Donald Trump est revenu au pouvoir, mais les Européens cherchent encore leurs mots. Les dossiers de l’Ukraine et du commerce international l’ont montré : Européens et Américains ne parlent pas le même langage. Les premiers conçoivent la politique comme une affaire de droit, de normes et de précédents. Pour Trump, c’est d’abord une affaire de deal. Non pas l’accord patiemment négocié selon des règles établies, mais la transaction immédiate, souvent improvisée, née d’un rapport de force et de l’instinct du moment.

Lorsque le président des Etats-Unis se heurte à une impasse, il ne cherche pas à la déconstruire. Il recule, bifurque et repart dans une autre direction.
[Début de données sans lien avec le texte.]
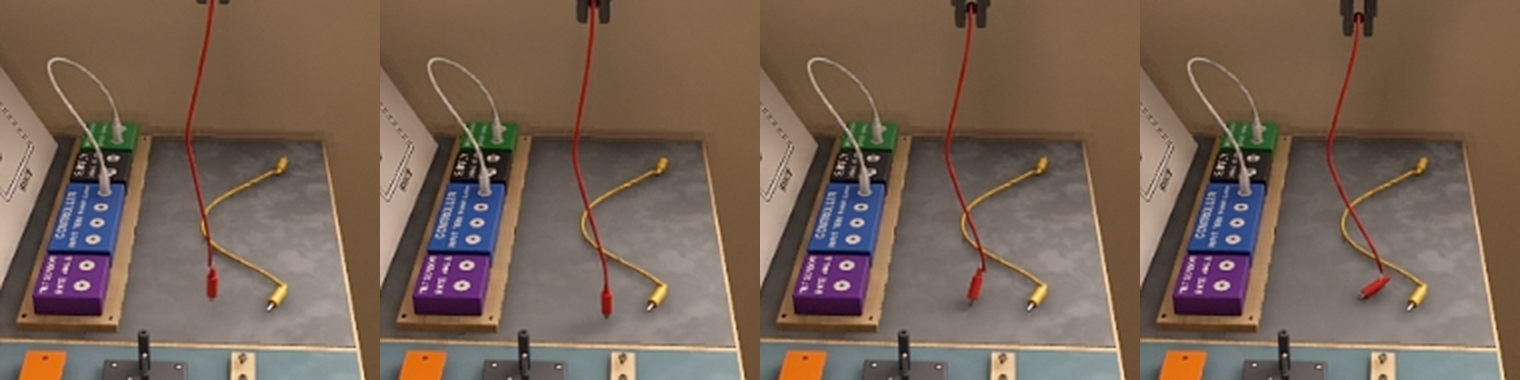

L’inconséquence qu’on lui reproche est en réalité une méthode : un pragmatisme radical, érigé en idéologie.

Ce pragmatisme prend la forme de décisions soudaines, inspirées par l’émotion ou par les images du jour. Gouverner ainsi, au gré des impressions, revient à transformer la politique en une succession de scènes sans fil conducteur. Voilà pourquoi Trump ressemble tant à un personnage de fiction – sauf qu’il évolue dans notre réalité.

Ce mode d’action déstabilise profondément les Européens. Depuis 1945, ceux-ci vivaient avec la conviction que l’Amérique resterait toujours une alliée bienveillante, garante ultime de leur sécurité et, par là même, de la viabilité du projet européen. Cette certitude vole en éclats lorsqu’une alliance dépend désormais de l’humeur d’un homme, susceptible de revenir sur ses positions du jour au lendemain. L’Amérique peut cesser soudain d’être l’amie qu’elle a été. Et ceux qui cherchent à infléchir ses choix découvrent, non sans malaise, que l’argument rationnel ou l’appel aux valeurs communes pèsent bien moins que la flatterie.

Face à cette rupture, l’Europe s’accroche désespérément à ses anciens cadres de pensée. Elle continue de croire qu’un ordre international fondé sur la prévisibilité, le droit et l’analyse suffit à comprendre l’Amérique et à conjurer l’imprévisible. Mais ce logiciel ne permet plus d’expliquer le monde tel qu’il est. Car l’Amérique de Trump a jeté aux oubliettes le manuel de la mondialisation, garant de la stabilité des décennies passées.